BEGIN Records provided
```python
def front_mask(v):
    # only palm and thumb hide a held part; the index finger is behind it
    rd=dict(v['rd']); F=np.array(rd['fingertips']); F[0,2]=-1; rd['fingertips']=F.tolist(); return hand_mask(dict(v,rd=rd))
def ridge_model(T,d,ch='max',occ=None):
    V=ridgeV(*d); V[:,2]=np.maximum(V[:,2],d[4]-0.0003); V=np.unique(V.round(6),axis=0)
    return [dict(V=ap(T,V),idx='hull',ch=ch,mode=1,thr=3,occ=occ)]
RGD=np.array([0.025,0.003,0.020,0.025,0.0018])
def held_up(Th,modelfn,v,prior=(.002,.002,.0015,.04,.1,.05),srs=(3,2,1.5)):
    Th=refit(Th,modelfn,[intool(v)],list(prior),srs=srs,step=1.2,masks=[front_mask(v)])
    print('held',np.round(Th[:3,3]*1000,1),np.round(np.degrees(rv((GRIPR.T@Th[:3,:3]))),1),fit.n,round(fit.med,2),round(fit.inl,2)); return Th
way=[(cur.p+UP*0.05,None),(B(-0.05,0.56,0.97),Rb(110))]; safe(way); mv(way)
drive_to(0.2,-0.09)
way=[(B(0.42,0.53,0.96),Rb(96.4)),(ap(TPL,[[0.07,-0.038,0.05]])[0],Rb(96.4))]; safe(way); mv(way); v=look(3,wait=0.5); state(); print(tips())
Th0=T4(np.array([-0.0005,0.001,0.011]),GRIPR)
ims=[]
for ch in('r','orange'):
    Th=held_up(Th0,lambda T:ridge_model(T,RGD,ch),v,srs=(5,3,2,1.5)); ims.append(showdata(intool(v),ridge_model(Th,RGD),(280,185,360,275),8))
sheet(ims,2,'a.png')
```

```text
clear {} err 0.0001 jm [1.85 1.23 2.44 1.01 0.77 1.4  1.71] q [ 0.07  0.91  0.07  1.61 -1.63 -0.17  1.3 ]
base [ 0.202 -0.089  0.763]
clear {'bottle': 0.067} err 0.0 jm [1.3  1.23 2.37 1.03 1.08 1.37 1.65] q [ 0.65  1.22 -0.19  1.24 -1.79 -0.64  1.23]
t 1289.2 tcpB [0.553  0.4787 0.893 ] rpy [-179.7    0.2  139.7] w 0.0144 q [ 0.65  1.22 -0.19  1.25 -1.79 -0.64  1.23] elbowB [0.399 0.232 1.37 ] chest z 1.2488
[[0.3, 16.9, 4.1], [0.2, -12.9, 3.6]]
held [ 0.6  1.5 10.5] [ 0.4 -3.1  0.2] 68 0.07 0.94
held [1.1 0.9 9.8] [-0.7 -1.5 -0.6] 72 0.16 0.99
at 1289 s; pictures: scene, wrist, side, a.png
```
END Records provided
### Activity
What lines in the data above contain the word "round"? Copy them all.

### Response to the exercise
    V=ridgeV(*d); V[:,2]=np.maximum(V[:,2],d[4]-0.0003); V=np.unique(V.round(6),axis=0)
    print('held',np.round(Th[:3,3]*1000,1),np.round(np.degrees(rv((GRIPR.T@Th[:3,:3]))),1),fit.n,round(fit.med,2),round(fit.inl,2)); return Th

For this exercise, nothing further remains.